Our gahmen recently released a series of four short films surrounding the Covid-19 pandemic. Collectively titled ‘As One’, they are inspired by true events and produced by four Singaporean filmmakers.
And if there’s one video you’d have to watch before you hibernate and wait for 2021 to come, it should be one of them, because other than Goody Feed videos (someone send halp), these videos are worth every single minute of your time.
Make sure you’ve a box of tissue paper beside you as you watch them.
Enjoy Your Stay
The short film Enjoy Your Stay is the brainchild of director Taqir Mansor. It highlights the role of the Singapore Tourism Board (STB) in preparing the country for the crisis.
Namely, they had to move rapidly to convert hotels into dedicated Stay Home Notice (SHN) facilities. This allowed Singaporeans to return from overseas and uphold the safety of their own, as well as the people around them.
It was undoubtedly a challenge, especially the constant need to revise their guidelines in the early stages as we learn more about the disease with time.
In Safe Hands
Directed by K. Rajagopal, In Safe Hands features two officers from the Ministry of Manpower (MOM). The short film chronicles their journey as they worked closely with other agencies and NGOs to care for the wellbeing of migrant workers at the dormitories.
Dorm clusters were the main contributors to Singapore’s case numbers during the lockdown period. On the flip side of these staggering statistics, migrant workers faced more stress as they remained prohibited to go out over Phase Two. On top of that, they had to endure abhorrent living conditions, which led to worrisome mental health issues.
The short film showcases governmental efforts to ensure a safe return to work for migrant workers.
Open for Business
Businesses big and small took a direct hit from the pandemic, particularly when the government had to impose a nationwide lockdown.
In order to mitigate the negative economical impacts, the team from GovTech acted fast to develop the SafeEntry system. They also devised protocols alongside businesses that were necessary to enable a safe reopening.
Watch Ellie Ngim’s short film Open for Business to know more about the considerations factored into each policy.
Making the Call
Physical health deterioration is not the only medical emergency to follow the pandemic. Many individuals have also taken an emotional and psychological toll from the pressure and isolation. The National CARE Hotline was hence born in a short notice out of an urgent need to address this hidden threat.

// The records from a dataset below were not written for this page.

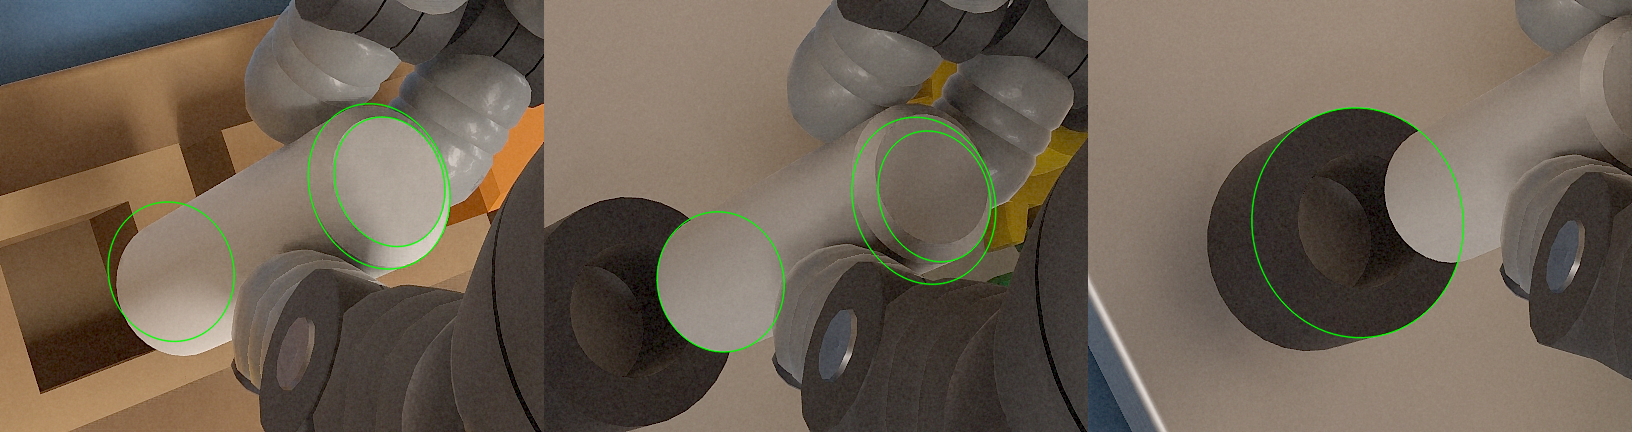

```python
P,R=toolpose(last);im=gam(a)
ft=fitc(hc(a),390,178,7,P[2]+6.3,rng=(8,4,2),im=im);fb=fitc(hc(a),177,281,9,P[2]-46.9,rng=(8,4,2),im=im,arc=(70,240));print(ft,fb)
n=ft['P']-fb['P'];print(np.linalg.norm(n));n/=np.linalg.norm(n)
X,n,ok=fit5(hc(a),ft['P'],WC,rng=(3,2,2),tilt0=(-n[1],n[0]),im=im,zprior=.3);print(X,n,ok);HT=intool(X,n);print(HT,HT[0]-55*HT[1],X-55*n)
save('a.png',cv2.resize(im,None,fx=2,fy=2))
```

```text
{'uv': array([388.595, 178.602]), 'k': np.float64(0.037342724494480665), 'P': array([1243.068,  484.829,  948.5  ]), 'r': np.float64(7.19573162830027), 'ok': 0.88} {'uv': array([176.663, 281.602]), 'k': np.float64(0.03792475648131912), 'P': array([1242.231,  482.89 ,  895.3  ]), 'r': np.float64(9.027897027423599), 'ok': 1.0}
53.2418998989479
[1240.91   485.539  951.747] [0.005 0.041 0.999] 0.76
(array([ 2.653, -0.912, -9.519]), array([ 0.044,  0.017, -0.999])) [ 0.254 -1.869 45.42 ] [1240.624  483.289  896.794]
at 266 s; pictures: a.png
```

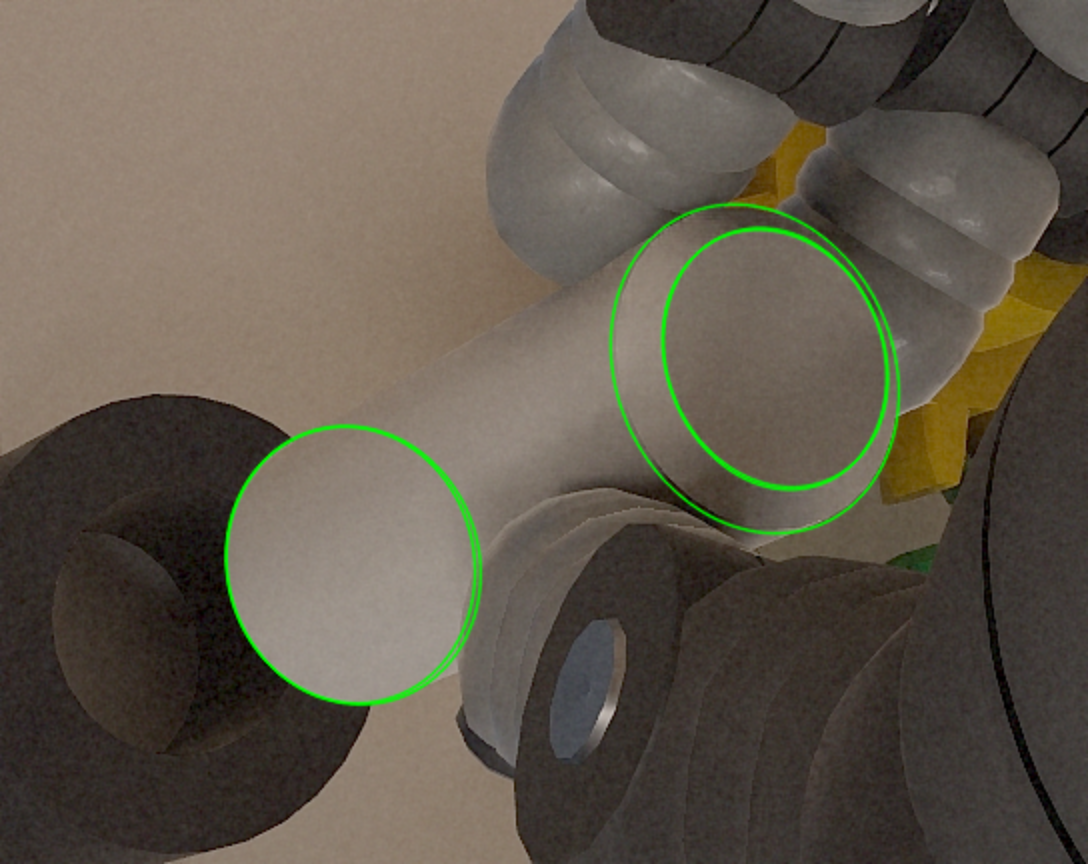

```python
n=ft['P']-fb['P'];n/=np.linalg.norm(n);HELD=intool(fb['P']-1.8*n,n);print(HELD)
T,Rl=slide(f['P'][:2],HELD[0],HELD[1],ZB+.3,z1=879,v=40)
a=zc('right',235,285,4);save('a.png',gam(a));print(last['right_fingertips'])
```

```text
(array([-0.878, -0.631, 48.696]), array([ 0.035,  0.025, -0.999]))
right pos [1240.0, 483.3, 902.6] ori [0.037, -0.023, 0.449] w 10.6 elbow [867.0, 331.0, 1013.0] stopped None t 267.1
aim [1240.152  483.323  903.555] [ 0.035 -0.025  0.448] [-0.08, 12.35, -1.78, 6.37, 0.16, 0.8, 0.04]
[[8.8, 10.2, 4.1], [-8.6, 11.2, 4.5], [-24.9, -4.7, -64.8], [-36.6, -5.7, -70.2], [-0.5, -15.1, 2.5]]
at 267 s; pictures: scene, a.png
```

In Making the Call, director Jonathan Choo shines a light on the inspiring story that culminated in this hotline. It required the joint efforts of a team of public officers from the Ministry of Social and Family Development (MSF), the Institute of Mental Health (IMH) and other public agencies.
The hotline is now manned and managed by volunteer psychologists, counsellors, and social workers from the private and community sectors.